Mayra e a mãe, a procuradora de Justiça Sandra Jardim, escaparam ilesas. Policiais que dão proteção à família do ministro da Justiça não reagiram

Por Daniel Haidar, do Rio de Janeiro 28 Maio 2014, 20h13

A filha e a ex-mulher do ministro da Justiça, José Eduardo Cardozo, sofreram uma tentativa de assalto por homens armados no Morumbi, na Zona Sul de São Paulo, na noite de terça-feira. Mayra Cardozo comemorava seu 22º aniversário e seguia para um restaurante com a mãe, a procuradora de Justiça Sandra Jardim, da 4ª Câmara Criminal do Tribunal de Justiça de São Paulo. O automóvel em que estavam – um Toyota Camry blindado, de propriedade de Cardozo – foi cercado por quatro criminosos por volta das 20h30, em um semáforo. Sandra arrancou com o carro e conseguiu escapar dos assaltantes. Policiais federais encarregados da escolta da família ficaram para trás, sem reagir.

A filha do ministro tem direito a escolta policial porque já relatou ameaças. O caso é tratado inicialmente como tentativa de assalto. A conduta dos agentes da escolta também vai ser investigada. A colegas, os policiais disseram que temem ser acusados de prevaricação, crime em que funcionário público deixa de praticar a função para a qual é pago, punido com até três anos de prisão. Uma nova equipe foi designada para a segurança pessoal de Mayara.

Não é a primeira vez que o ministro enfrenta problemas com a escolta da filha.
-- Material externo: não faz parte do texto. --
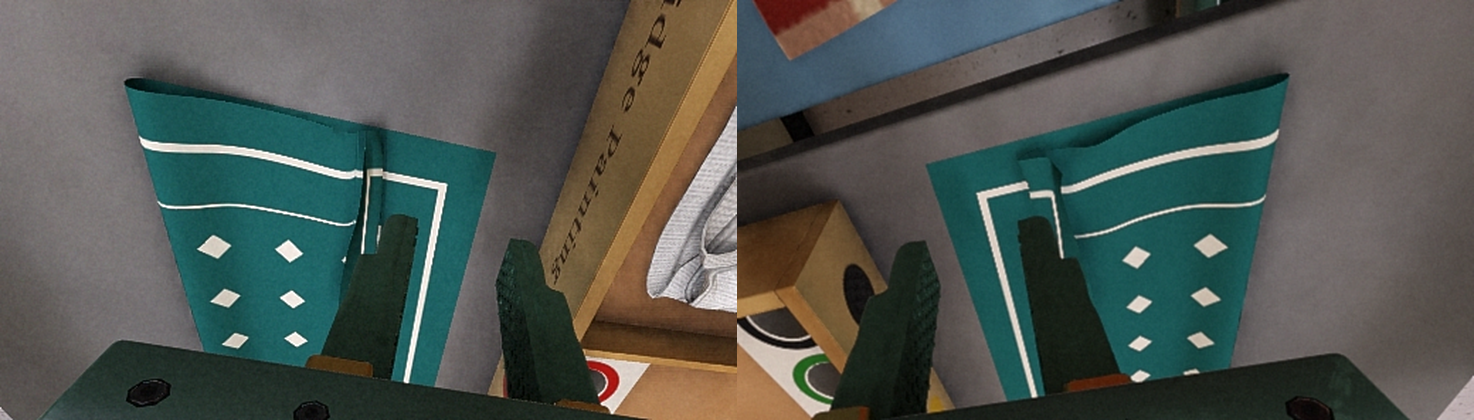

Em junho do ano passado, a coluna Radar, de VEJA, revelou que agentes encarregados dessa tarefa em São Paulo reclamaram do trabalho e policiais de outras jurisdições tiveram de ser deslocados para atender Mayra. No fim de abril, como mostrou a coluna Holofote, de VEJA, um papiloscopista reclamou na página Fale com a Presidente do excesso de policiais encarregados da segurança de Mayra.

Cardozo disse, nesta quarta-feira, que os turistas estrangeiros “devem se sentir seguros” no Brasil. Sobre as cenas de índios atacando policiais a flechadas, em Brasília, o ministro afirmou: “O que ocorreu nesta terça mostra que a polícia está presente para garantir o cumprimento da lei, a liberdade de manifestação e não permitir abusos”.